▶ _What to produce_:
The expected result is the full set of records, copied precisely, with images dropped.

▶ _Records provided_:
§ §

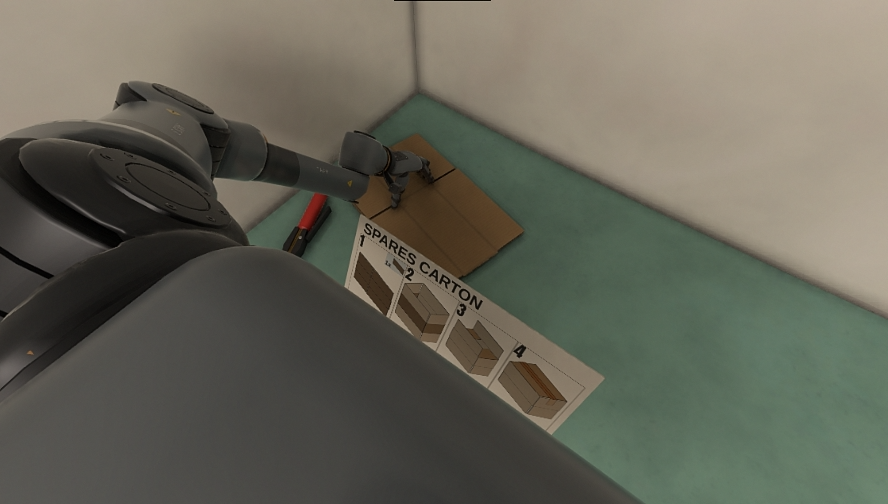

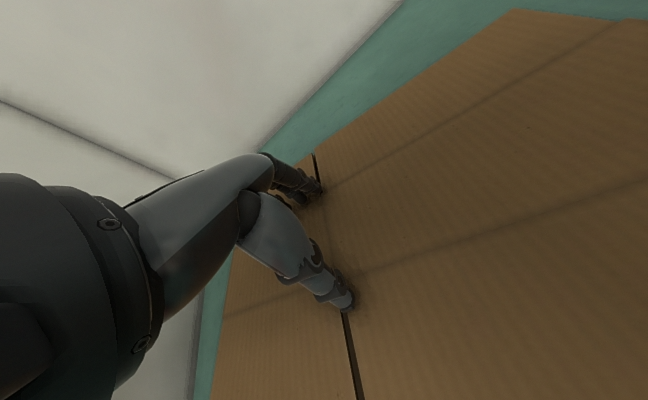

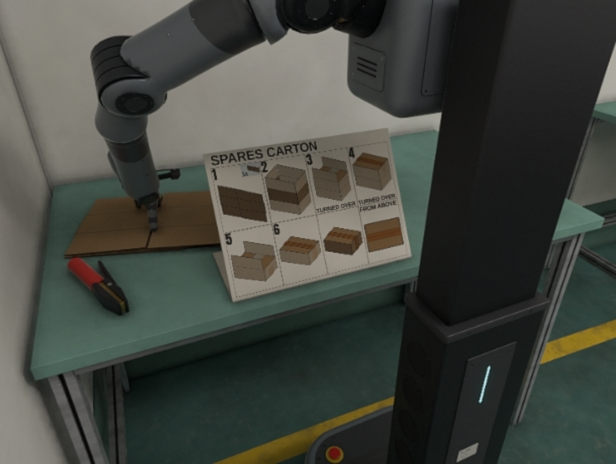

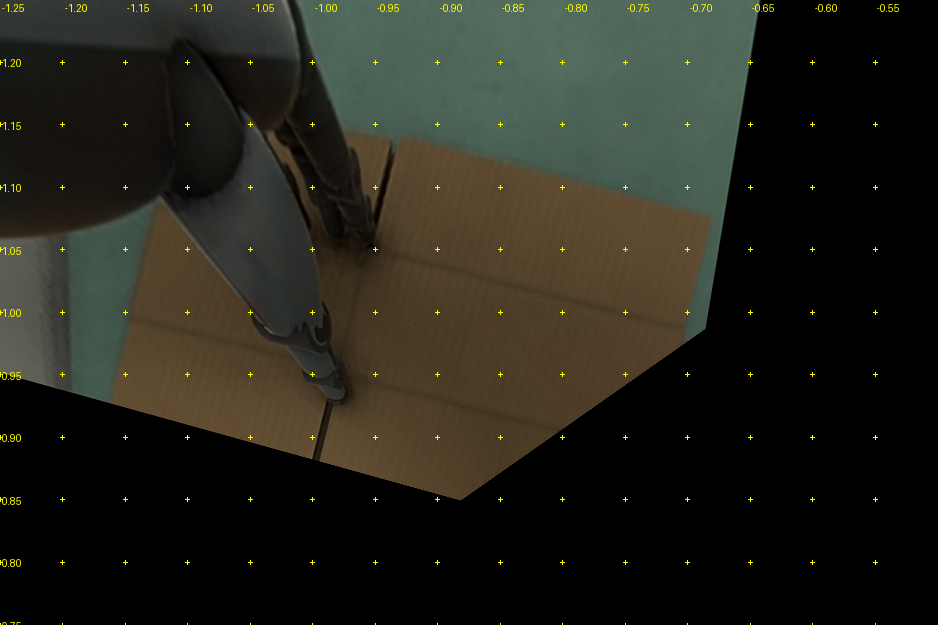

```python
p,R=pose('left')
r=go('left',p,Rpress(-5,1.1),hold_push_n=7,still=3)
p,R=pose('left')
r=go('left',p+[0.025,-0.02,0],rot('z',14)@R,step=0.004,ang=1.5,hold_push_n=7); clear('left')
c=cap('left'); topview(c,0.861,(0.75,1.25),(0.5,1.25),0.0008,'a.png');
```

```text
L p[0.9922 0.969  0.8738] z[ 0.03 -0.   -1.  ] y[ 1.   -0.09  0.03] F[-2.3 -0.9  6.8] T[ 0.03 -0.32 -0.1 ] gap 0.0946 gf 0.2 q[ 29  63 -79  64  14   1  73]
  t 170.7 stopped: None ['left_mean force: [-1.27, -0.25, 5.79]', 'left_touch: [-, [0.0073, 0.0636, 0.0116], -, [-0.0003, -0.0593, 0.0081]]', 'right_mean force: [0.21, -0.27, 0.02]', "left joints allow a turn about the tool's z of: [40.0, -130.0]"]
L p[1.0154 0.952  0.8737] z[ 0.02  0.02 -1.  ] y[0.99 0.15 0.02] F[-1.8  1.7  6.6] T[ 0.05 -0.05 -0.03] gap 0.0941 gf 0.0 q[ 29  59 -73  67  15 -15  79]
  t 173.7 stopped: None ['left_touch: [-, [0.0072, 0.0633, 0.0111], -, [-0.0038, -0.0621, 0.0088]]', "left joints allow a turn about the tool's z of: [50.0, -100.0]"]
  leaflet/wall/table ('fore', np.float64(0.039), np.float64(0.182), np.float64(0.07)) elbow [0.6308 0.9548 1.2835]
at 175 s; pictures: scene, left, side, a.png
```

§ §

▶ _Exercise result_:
```python
p,R=pose('left')
r=go('left',p,Rpress(-5,1.1),hold_push_n=7,still=3)
p,R=pose('left')
r=go('left',p+[0.025,-0.02,0],rot('z',14)@R,step=0.004,ang=1.5,hold_push_n=7); clear('left')
c=cap('left'); topview(c,0.861,(0.75,1.25),(0.5,1.25),0.0008,'a.png');
```

```text
L p[0.9922 0.969  0.8738] z[ 0.03 -0.   -1.  ] y[ 1.   -0.09  0.03] F[-2.3 -0.9  6.8] T[ 0.03 -0.32 -0.1 ] gap 0.0946 gf 0.2 q[ 29  63 -79  64  14   1  73]
  t 170.7 stopped: None ['left_mean force: [-1.27, -0.25, 5.79]', 'left_touch: [-, [0.0073, 0.0636, 0.0116], -, [-0.0003, -0.0593, 0.0081]]', 'right_mean force: [0.21, -0.27, 0.02]', "left joints allow a turn about the tool's z of: [40.0, -130.0]"]
L p[1.0154 0.952  0.8737] z[ 0.02  0.02 -1.  ] y[0.99 0.15 0.02] F[-1.8  1.7  6.6] T[ 0.05 -0.05 -0.03] gap 0.0941 gf 0.0 q[ 29  59 -73  67  15 -15  79]
  t 173.7 stopped: None ['left_touch: [-, [0.0072, 0.0633, 0.0111], -, [-0.0038, -0.0621, 0.0088]]', "left joints allow a turn about the tool's z of: [50.0, -100.0]"]
  leaflet/wall/table ('fore', np.float64(0.039), np.float64(0.182), np.float64(0.07)) elbow [0.6308 0.9548 1.2835]
at 175 s; pictures: scene, left, side, a.png
```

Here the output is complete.